Надо сказать, что победоносен он в принципе. И всегда был таким. Сколько мы его помним?

А что такое, собственно, долго? Это чувство? Интересно, что об этом думают Лена с Колей? И ещё интересно, способны ли на чувства, а значит и мысли, цветки? Что думает об этом Онегин?

До войны он на кораблях сперва плавал. Сперва юнгой. Предок его, участвовавший в знаменитой Невской битве под воен. руководством Александра Влекомого, уже потом, в качестве вольнонаемного механизма служил на норманской галере фрейдОй.

Но ему, Онегину, память предков поначалу была неписана. Не в смысле, законом неписанным она служила ему за иным неимением, кроме совести, как и я, но просто не была интересна. Отсюда нет необходимости выводы делать, но если очень уж хочется, то слушайте меня предки: работать, работать и ещё раз работать над жизнию всем вам надлежит, чтобы было нам с Онегиным интересно. А то как? И нельзя без вас с одной стороны, а с другой — кто вы нам? Очевидно одно, Метерлинк решительно добрее меня.
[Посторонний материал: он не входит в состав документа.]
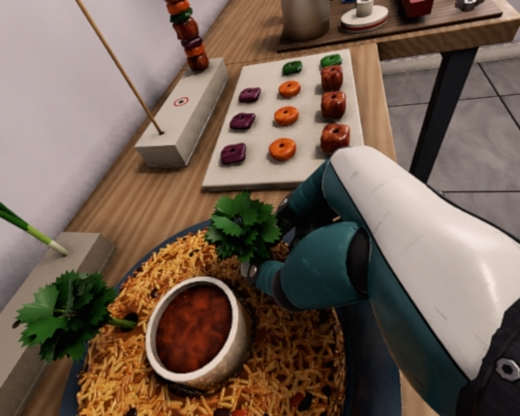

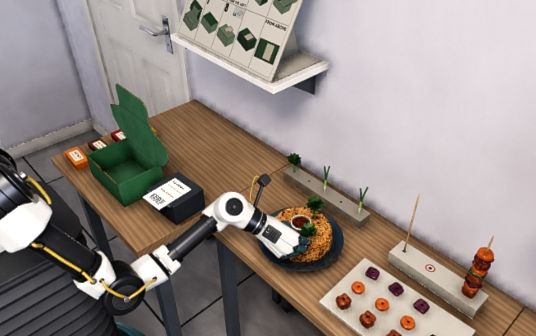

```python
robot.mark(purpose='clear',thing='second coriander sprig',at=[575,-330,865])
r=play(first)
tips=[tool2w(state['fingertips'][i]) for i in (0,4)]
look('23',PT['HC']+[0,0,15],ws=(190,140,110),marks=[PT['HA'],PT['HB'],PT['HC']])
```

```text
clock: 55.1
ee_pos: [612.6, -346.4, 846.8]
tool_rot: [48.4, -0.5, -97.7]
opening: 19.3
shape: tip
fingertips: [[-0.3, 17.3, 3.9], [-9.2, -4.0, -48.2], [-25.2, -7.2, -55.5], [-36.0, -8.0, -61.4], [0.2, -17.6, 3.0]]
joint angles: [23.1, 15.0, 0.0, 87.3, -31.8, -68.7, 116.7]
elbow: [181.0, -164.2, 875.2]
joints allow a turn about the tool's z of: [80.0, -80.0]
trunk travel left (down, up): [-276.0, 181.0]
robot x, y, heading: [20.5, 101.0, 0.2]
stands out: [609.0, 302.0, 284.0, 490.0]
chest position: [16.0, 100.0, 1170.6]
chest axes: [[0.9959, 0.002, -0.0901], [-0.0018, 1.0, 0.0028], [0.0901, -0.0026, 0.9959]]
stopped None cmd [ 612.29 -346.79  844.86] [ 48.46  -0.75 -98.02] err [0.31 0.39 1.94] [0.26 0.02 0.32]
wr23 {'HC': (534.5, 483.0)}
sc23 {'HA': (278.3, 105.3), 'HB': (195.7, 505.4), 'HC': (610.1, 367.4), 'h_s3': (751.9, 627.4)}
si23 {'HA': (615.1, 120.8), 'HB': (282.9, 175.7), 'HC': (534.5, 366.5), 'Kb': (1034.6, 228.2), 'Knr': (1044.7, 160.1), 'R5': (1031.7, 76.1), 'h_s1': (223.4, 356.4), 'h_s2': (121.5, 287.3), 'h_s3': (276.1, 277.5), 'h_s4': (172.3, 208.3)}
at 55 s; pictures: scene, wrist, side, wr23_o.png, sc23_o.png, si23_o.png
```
Когда упала первая бомба, Онегину было все так же скучно, как и с Татьяной по саду гулять; слушать её милую, но глупую добридЕнь. И лишь когда упала сто восемьдесят первая бомба, за секунду до падения каковой, в нее, бомбу, ударила пуля немецкого снайпера, метившего, надо сказать, Онегину прямо в чакру, что, а именно попадание пули в пролетавшую мимо бомбу, и спасло малоинтересную самому прожигателю жизнь, — о, лишь тогда наконец глупый Онегин позавидовал убиенному им же в мирное, доброе, глупое время Ленскому Вове восемнадцати лет от рОду.

И взялся за ум путешественник хуев. Точней за оружие. Взял его в руки и пошел гадов бить.

Удивлялись все командиры: откуда такой Онегин у них! Не было в его безупречной стрельбе никакого азарта животного. Убивал всех наповал, ни одна пуля не мимо. Все в цель. Но что за цель-то, недоумевал политрук, когда, снова и снова вглядываясь в лицо своего подчиненного, не находил там никаких с лишкОм человеческих гримас; ненависти ли, жажды мЕсти ли, или жажды местИ этих гадов-фашистов поганой метлой с необъятного лона родимой земли, — ничего такого, сколь не пыжился, не усматривал политрук в утонченном лице Онегина.

Убивал фашистов тот наповал, как будто не наповал. Хоть и насмерть всегда, но словно отец ребенка по жопе ремнем. Токмо что повод быть может чуток серьезней.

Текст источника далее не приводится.